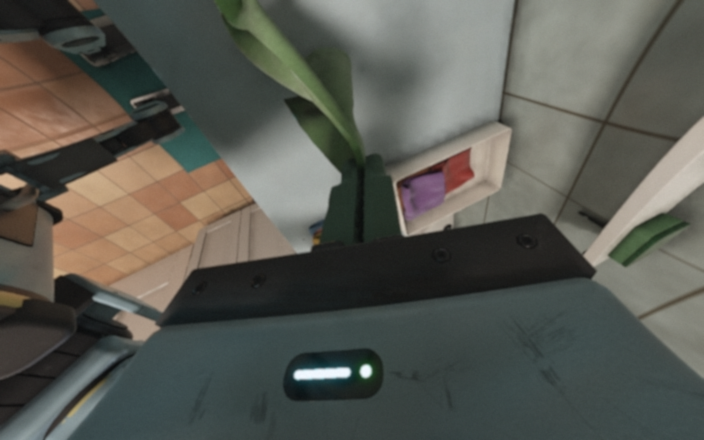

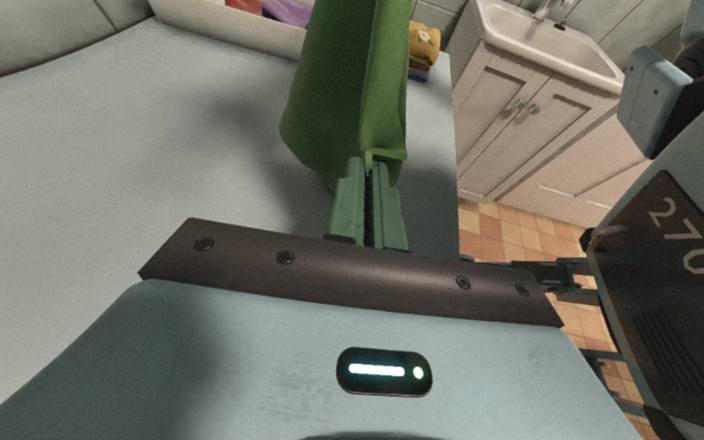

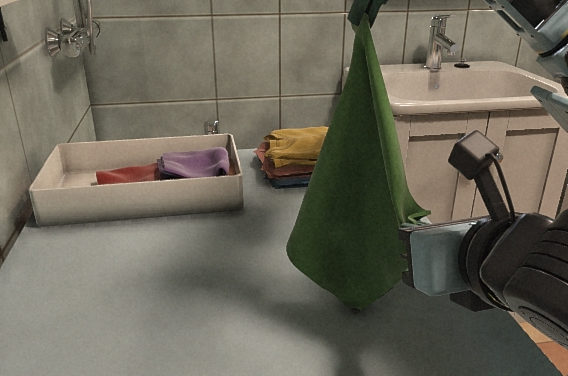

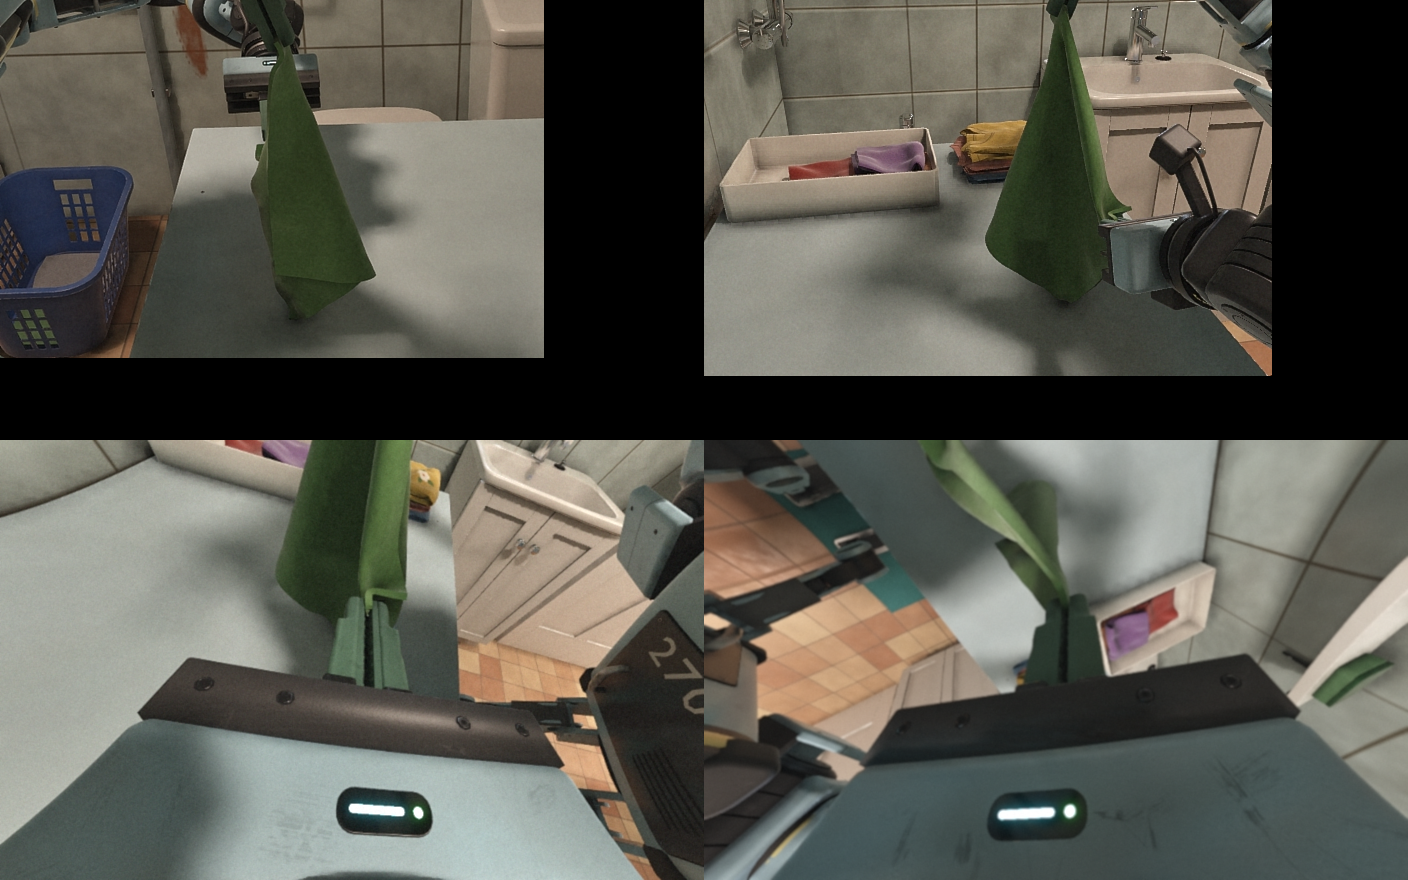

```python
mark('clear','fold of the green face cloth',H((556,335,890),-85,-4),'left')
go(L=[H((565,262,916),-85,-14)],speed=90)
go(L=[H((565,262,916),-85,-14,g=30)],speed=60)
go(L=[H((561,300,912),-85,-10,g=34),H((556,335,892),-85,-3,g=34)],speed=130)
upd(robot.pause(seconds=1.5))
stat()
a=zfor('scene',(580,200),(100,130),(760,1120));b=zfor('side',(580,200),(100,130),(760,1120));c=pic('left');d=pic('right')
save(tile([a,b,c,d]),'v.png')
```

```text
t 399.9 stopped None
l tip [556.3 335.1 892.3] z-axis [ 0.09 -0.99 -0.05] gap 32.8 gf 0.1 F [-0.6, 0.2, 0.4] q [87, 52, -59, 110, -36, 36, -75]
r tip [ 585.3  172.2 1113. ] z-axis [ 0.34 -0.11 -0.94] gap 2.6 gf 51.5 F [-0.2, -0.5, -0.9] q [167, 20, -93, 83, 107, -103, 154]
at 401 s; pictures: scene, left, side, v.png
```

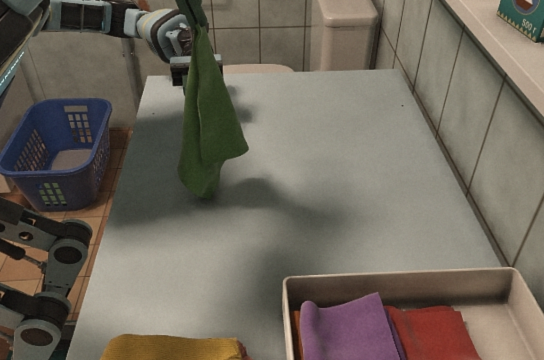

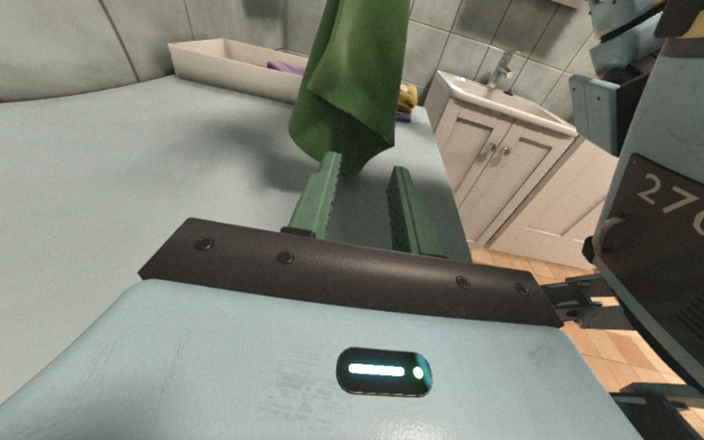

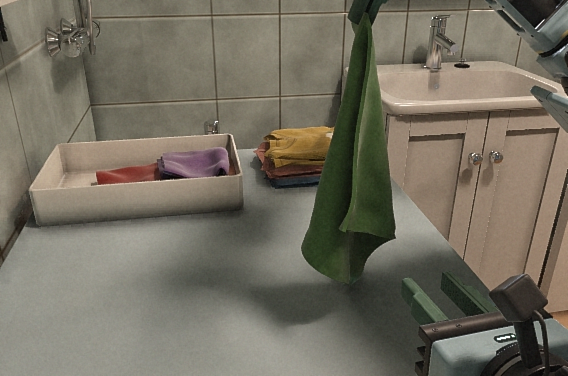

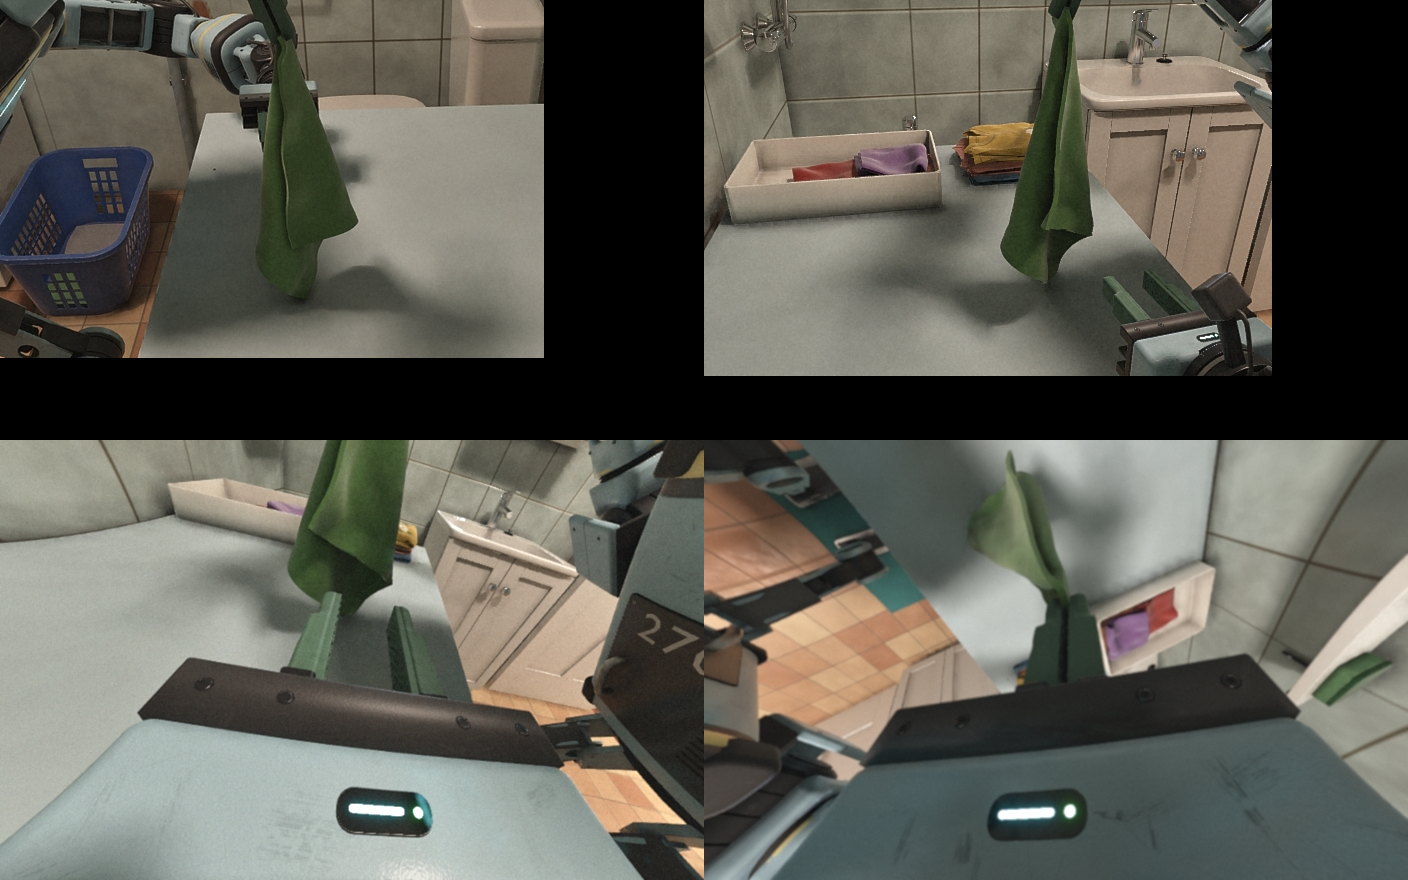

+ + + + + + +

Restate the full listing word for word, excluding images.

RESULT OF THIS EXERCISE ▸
```python
mark('clear','fold of the green face cloth',H((556,335,890),-85,-4),'left')
go(L=[H((565,262,916),-85,-14)],speed=90)
go(L=[H((565,262,916),-85,-14,g=30)],speed=60)
go(L=[H((561,300,912),-85,-10,g=34),H((556,335,892),-85,-3,g=34)],speed=130)
upd(robot.pause(seconds=1.5))
stat()
a=zfor('scene',(580,200),(100,130),(760,1120));b=zfor('side',(580,200),(100,130),(760,1120));c=pic('left');d=pic('right')
save(tile([a,b,c,d]),'v.png')
```

```text
t 399.9 stopped None
l tip [556.3 335.1 892.3] z-axis [ 0.09 -0.99 -0.05] gap 32.8 gf 0.1 F [-0.6, 0.2, 0.4] q [87, 52, -59, 110, -36, 36, -75]
r tip [ 585.3  172.2 1113. ] z-axis [ 0.34 -0.11 -0.94] gap 2.6 gf 51.5 F [-0.2, -0.5, -0.9] q [167, 20, -93, 83, 107, -103, 154]
at 401 s; pictures: scene, left, side, v.png
```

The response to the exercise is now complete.